Toronto, ON – March 9, 2021 – Idaho Champion Gold Mines Canada Inc. (CSE: ITKO; OTCQB: GLDRF; FSE: 1QB1)(“Idaho Champion” or the “Company“) is pleased to announce the assay results for the first two holes from the 2020 diamond core drilling program at its 100% controlled Baner Gold Project (“Baner”) in the producing Elk City Mining District, Elk City, Idaho.
- Extends the northerly trend from the 2018 discovery holes and identifies a second parallel mineralized structure
- ICGB2020-1 intersected 0.83 g/t gold (“Au”) over 11 metres from 19 metres down hole, including 4.60 g/t Au over 1 metre at the top of the interval
- ICGB2020-2 intersected 0.78 g/t Au over 26.50 metres from 168.86 metres depth
- including 1.07 g/t Au over 15.17 metres from 180.19 metres depth
- itself including 5.70 g/t Au over 0.84 metres from 180.19 metres depth
- Intercepts include shallow oxide-hosted gold and higher-grade quartz-sulfide vein-hosted gold mineralization at depth
“We are extremely motivated by the strong mineralization encountered in the first core holes from the 2020 program. These initial results show us that the mineralized zone identified in the 2018 drill program continues to the north and remains open,” commented President and CEO, Jonathan Buick. “The second hole was also important because it tested the depth extent of a quartz vein system identified through surface mapping and sampling. We believe the gold encountered in hole 2 is indicative of a new trend that aligns with the orientation of many historical workings in the Orogrande Shear Zone.”

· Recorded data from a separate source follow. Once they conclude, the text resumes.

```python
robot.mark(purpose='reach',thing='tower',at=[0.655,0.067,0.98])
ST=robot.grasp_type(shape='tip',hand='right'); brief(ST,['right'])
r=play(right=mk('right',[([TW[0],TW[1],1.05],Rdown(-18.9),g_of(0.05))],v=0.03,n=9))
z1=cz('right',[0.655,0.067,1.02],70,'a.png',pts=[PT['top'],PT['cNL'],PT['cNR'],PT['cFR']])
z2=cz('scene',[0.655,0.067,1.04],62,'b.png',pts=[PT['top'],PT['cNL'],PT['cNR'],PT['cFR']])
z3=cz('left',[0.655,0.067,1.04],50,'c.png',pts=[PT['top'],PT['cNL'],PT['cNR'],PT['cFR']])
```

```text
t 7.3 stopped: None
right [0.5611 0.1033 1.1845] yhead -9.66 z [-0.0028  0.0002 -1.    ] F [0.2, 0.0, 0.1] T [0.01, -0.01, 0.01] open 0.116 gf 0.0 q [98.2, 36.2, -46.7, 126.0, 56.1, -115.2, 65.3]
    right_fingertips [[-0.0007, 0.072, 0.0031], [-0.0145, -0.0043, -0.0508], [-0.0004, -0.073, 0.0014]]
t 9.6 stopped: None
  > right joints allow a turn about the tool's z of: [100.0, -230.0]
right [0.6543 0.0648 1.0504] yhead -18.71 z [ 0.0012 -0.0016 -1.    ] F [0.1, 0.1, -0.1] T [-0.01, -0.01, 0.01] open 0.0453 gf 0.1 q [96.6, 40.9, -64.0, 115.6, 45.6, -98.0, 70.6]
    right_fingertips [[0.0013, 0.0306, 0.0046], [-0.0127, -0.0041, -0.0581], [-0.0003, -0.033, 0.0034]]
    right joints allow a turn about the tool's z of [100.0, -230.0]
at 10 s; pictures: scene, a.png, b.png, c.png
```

Baner Drilling Technical Summary
The 2020 drill program consisted of eleven (11) diamond drill holes totaling 2,190 metres (Figure 1). Seven drill holes (ICGB2020-1 to -6, and -11) were placed centrally in the company’s claim block, targeting the northern extension of the mineralization discovered in Idaho Champion’s 2018 drill program (see press releases dated 23 October 2018 through 13 November 2018 on the Company’s website). Drill holes ICGB2020-7 and -8 were collared in the western area of the claim block, targeting strongly anomalous gold values in surface grab samples. Drill holes ICGB2020-9 and -10 are within the northeast corner of the claim block, targeting the historical producing BL Mine.
Table 1: Summary of Significant Assay Results from 2020 Diamond Drill Hole Program Holes 1 and 2
1Reported intervals are down-hole lengths and not true thickness. True thickness is estimated to be 75-90% of reported down-hole length. No gold assays are cut and intervals are calculated using a 0.1 g/t Au cutoff and a maximum of 1 meter allowable waste and a nominal threshold of significant grade-thickness at 5 gram-metres gold.
Drill hole ICGB2020-1 was drilled directly north of the 2018 drilling to determine if the mineralization discovered in 2018 continues along strike (Figures 1 and 2). It was drilled along an azimuth of 276° with a plunge of -45° to a depth of 299.31 metres. In addition to the reported intervals, ICGB2020-1 intersected significant mineralization at >0.1 g/t gold but below a 5 gram-metres threshold. These intervals include 20 individual core lengths from 1m to 9m with assays ranging from 0.1 to 0.7 g/t gold and 5 individual core lengths from 0.7m to 1.0m ranging from 1.3 to 2.2 g/t gold.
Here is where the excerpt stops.